Enquanto o entrevistador perdia-se entre as coisas do entrevistado, este manteve-se silencioso e entretido em suas atividades. O pesquisador passou cerca de vinte horas – divididas entre cinco dias úteis no horário comercial – e outras dez horas – divididas entre dois dias inúteis nas horas vagas – trabalhando sozinho junto às coisas do entrevistado para completar o questionário com as respostas mais plausíveis. Desse modo, torna-se importante salientar ao analista deste relatório que o presente documento é resultado da interpretação do entrevistador sobre a vida do entrevistado a partir de suas coisas.
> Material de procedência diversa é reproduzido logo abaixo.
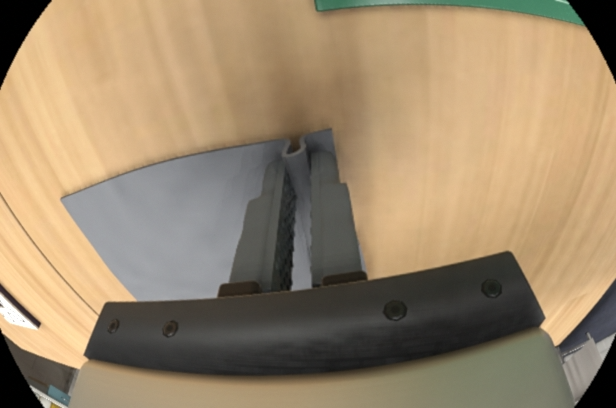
Em uma primeira averiguação, o entrevistador pôde observar que o entrevistado é um jovem branco (por conta de algumas fotografias em que este aparece), de origem judaica (por conta do convite para a cerimônia de iniciação à vida adulta, Bar Mitzvah), de classe econômica média alta (por conta da trajetória de formação educacional apresentada nos certificados de conclusão de curso em diferentes línguas, culturas e países), e também de formação política ideológica progressista (por conta dos livros e anotações encontrados). Com a finalidade de dar seguimento ao presente estudo, o entrevistador ainda gostaria de propor ao analista a possibilidade de, a posteriori, formular um novo questionário voltado apenas ao estudo das coisas. Se aprovado, este deverá estar disponível ao fim de dois meses, na forma de uma publicação. Tal disposição se deve ao fato verificado empiricamente de que as coisas, ao contrário de seus proprietários, não mentem ou omitem nada, o que, a nosso ver, justifica a importância de se atualizar a natureza do trabalho do pesquisador do Censo nacional.
Por fim, uma última observação a ser feita ao analista: o entrevistador encontrou, entre seus pertences do entrevistado, o livro As coisas, de 1965, do escritor francês Georges Perec. No romance, um casal de jovens psicossociólogos realiza nas ruas e comércios de Paris pesquisas acerca do desejo das pessoas em relação aos objetos. A presença de tal item no recinto pareceu sugerir que o entrevistado sabia, antes mesmo da aparição deste entrevistador, que o IBGE o procuraria neste exato momento de sua vida, em que reorganiza seu passado por meio de suas coisas.